The biochips were working fine, thank god. Lela almost felt as if she were Koku. She felt her teeth stripping the outer layer of the celery stalks and tasted the sweet pulp of their softer centers. She felt the solidity of the ground on which the gorilla sat. She looked up and peered around the forest greenery. She sniffed the air again and grunted with satisfaction; no humans in the area.
Can Koku sense me?
Lela wondered. Can I make him get up and move even when he doesn’t want to? Sooner or later I must. I’ve got to introduce him to the females the university released in his territory. And then leave him.
The thought saddened her. It would be like leaving a part of herself behind, forever in the forest. But that was her mission, the task she had knowingly accepted: to help this young gorilla become the founder of a family. As a mother must rear its child for the inevitable day when it will leave and establish its own home.
In the midst of her ruminations she heard the faint rattle of metal upon metal, like a hunter’s rifle barrel tapping against the buckle of a strap.
Lela froze, every sense alert.

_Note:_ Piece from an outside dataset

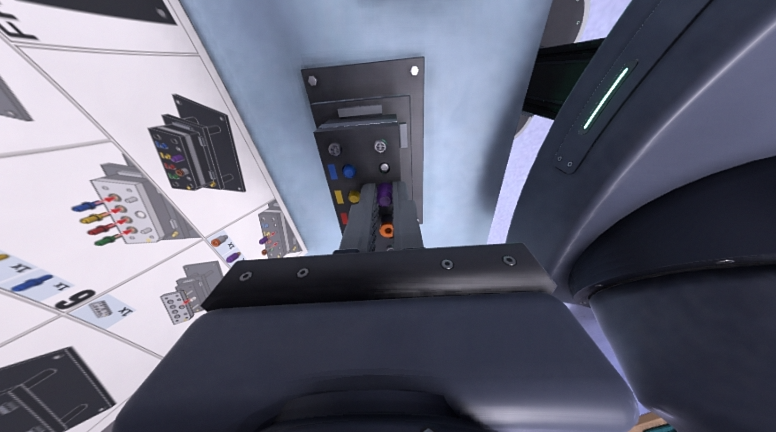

There should be no other humans in this area. It could only be the poachers. Instead of waiting to trap Koku, they were looking for her.
CHAPTER 11
NEITHER Jo nor Ilona Lucacs seemed to notice that every traffic light between the hospital and the airport turned green as the Vanguard limousine approached it. They sped along the crowded Moscow avenues without stopping once. Rozmenko and the two police officers followed them in an unmarked sedan.

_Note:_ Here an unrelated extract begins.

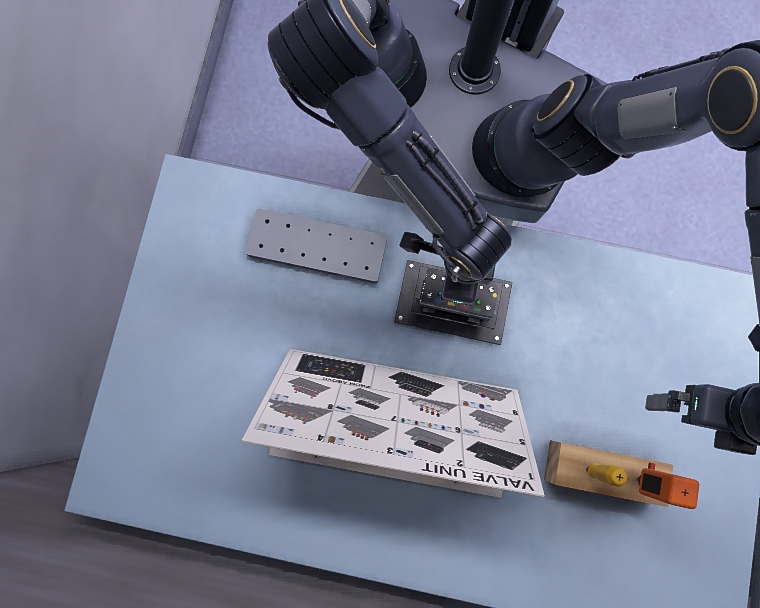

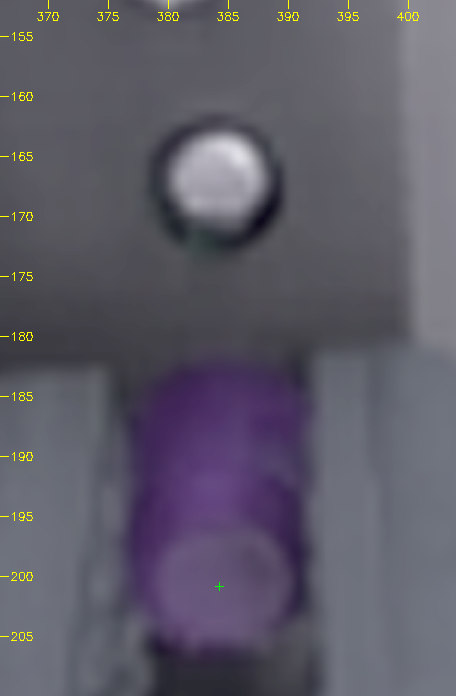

The effort made Stoner perspire slightly, in the air-conditioned rear seat of the limousine. He smiled inwardly to his star brother. Did you know that sharks also can detect electromagnetic fields? Yes, the alien presence replied. I know whatever you know.
You know a great deal more than I know, Stoner replied silently. But I’m learning.
His star brother said nothing, although Stoner could sense a quiet satisfaction.
Jo and Dr. Lucacs hardly exchanged five words through the ride to the airport. Stoner had decided to manipulate the traffic signals to get the trip over with before Jo’s steaming temper got the upper hand over her good sense.
Jo was staring at the TV screen, not really seeing it but fixing her eyes on it so that she did not have to look at the younger woman. Stoner saw that a Moscow ballet rehearsal was being shown: dancers in sweat-stained leotards lifting, pirouetting, leaping across a bare stage to the faint accompaniment of a solitary piano.